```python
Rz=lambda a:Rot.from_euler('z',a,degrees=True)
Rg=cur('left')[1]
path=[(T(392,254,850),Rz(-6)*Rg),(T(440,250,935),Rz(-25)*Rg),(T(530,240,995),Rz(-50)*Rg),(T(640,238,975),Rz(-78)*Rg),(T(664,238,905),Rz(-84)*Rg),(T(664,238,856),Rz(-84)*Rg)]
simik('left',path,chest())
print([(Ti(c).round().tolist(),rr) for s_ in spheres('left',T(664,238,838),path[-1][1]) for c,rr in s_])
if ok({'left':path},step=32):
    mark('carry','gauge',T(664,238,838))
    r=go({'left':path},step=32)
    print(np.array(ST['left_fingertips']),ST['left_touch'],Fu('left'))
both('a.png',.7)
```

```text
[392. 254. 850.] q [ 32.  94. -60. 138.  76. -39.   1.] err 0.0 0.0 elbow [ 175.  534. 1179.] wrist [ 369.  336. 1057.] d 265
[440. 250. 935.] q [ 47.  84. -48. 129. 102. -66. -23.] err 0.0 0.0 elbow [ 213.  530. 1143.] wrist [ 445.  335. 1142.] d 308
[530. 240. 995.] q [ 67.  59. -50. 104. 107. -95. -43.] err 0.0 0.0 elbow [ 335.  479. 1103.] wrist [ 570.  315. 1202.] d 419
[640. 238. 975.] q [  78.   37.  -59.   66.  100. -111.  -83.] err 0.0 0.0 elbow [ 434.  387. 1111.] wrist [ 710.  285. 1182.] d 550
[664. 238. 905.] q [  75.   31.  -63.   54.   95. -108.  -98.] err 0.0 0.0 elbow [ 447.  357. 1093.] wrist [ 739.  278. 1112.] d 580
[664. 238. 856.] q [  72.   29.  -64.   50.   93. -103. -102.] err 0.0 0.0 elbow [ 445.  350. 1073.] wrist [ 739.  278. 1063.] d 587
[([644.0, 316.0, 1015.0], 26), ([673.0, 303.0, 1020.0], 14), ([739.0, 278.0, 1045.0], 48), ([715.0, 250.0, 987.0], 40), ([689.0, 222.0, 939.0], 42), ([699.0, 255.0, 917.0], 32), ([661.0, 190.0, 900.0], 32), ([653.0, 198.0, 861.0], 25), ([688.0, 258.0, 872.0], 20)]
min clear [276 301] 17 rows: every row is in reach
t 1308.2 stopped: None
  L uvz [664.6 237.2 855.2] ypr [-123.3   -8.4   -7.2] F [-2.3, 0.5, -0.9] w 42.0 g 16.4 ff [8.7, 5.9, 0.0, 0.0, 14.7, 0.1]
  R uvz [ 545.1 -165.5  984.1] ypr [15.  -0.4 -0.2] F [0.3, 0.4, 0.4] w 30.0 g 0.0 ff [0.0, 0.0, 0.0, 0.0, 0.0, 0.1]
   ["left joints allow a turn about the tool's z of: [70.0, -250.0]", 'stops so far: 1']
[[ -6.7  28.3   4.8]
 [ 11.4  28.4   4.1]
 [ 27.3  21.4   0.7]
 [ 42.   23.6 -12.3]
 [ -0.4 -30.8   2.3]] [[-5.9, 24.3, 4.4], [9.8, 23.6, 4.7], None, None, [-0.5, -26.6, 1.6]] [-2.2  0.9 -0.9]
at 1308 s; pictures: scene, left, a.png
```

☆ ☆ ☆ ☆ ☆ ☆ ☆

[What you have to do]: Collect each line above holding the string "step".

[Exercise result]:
if ok({'left':path},step=32):
    r=go({'left':path},step=32)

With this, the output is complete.